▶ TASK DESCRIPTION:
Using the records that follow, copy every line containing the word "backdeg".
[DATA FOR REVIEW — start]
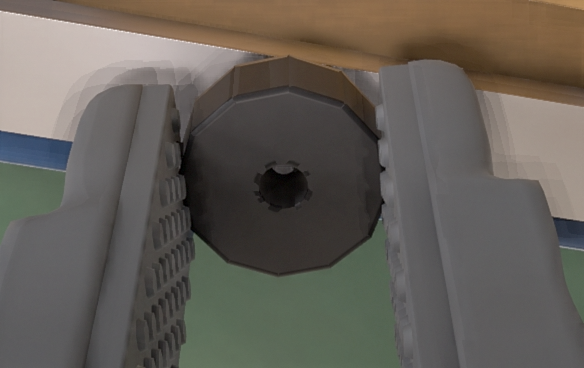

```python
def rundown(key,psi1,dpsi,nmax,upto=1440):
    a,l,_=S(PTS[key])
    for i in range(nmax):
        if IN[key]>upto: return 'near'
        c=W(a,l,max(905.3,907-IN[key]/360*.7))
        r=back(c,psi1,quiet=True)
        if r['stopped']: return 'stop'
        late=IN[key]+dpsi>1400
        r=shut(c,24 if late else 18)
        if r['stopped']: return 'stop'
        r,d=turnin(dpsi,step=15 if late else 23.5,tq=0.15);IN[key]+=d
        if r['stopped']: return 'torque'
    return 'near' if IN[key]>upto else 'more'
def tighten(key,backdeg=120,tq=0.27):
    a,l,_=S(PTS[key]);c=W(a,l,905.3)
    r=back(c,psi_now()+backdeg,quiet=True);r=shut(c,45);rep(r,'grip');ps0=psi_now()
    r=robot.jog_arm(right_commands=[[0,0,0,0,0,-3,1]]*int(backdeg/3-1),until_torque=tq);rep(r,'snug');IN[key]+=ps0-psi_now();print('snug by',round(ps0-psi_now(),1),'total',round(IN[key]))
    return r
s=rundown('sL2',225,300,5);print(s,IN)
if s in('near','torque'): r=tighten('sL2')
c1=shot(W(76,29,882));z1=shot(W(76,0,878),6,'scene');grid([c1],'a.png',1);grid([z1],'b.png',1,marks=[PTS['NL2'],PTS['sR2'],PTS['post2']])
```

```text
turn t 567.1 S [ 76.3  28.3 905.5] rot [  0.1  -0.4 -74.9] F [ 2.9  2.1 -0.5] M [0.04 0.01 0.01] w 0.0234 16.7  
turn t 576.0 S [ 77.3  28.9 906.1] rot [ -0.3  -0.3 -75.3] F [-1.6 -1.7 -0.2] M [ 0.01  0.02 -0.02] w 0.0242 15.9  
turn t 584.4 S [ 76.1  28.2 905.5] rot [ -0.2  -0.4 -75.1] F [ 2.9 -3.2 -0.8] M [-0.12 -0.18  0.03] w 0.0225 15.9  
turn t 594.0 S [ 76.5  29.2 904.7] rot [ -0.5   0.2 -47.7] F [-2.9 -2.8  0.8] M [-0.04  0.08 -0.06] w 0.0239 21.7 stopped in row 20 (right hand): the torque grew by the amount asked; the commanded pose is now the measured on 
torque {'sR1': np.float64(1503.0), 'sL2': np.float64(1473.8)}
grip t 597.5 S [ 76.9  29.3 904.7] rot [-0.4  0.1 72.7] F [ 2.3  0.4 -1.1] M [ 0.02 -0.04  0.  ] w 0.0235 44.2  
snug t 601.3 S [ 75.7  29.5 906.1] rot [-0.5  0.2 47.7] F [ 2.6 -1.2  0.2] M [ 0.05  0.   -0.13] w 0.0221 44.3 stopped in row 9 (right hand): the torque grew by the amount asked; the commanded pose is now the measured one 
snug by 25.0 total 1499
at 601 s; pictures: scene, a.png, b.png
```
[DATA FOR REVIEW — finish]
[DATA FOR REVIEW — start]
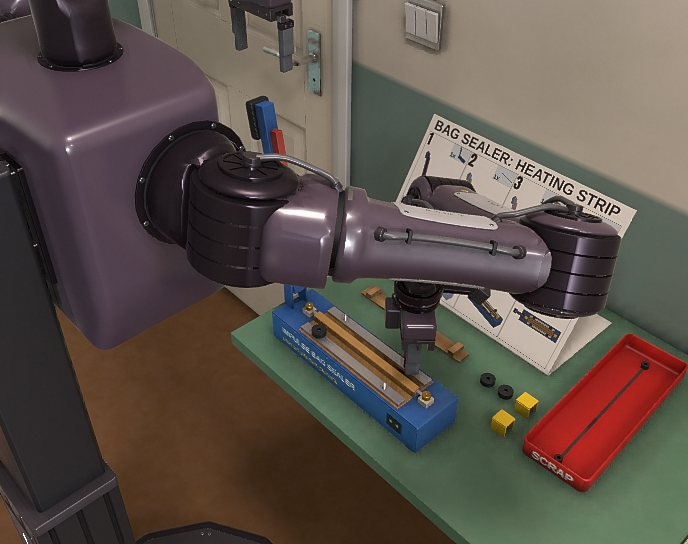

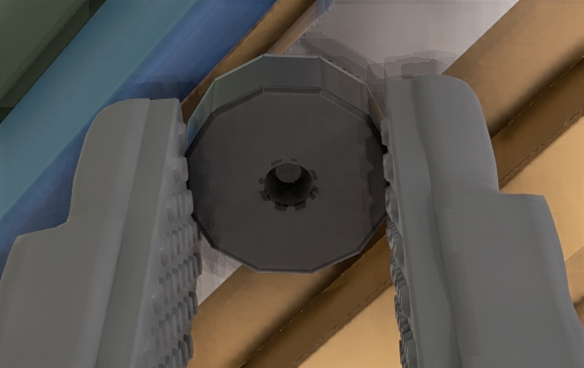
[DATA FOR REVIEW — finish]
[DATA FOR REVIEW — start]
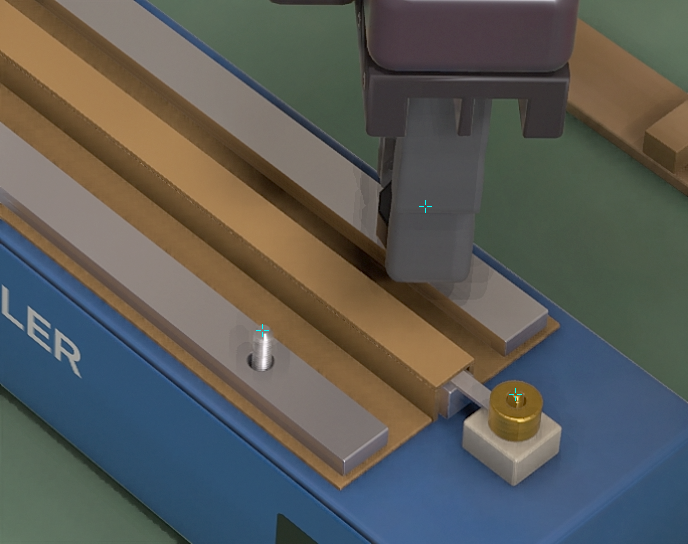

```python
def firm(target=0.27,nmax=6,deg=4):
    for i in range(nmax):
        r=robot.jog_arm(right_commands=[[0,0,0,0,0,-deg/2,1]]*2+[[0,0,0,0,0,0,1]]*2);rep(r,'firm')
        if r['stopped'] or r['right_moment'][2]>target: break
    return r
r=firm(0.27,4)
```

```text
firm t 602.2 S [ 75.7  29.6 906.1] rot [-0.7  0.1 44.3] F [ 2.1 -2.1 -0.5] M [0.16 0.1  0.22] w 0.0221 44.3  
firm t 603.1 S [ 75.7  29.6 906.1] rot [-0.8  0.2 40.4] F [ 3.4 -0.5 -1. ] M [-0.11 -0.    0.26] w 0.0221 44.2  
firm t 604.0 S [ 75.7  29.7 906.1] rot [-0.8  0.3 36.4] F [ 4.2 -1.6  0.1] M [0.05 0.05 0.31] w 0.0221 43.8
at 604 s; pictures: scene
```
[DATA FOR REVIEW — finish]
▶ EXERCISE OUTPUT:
def tighten(key,backdeg=120,tq=0.27):
    r=back(c,psi_now()+backdeg,quiet=True);r=shut(c,45);rep(r,'grip');ps0=psi_now()
    r=robot.jog_arm(right_commands=[[0,0,0,0,0,-3,1]]*int(backdeg/3-1),until_torque=tq);rep(r,'snug');IN[key]+=ps0-psi_now();print('snug by',round(ps0-psi_now(),1),'total',round(IN[key]))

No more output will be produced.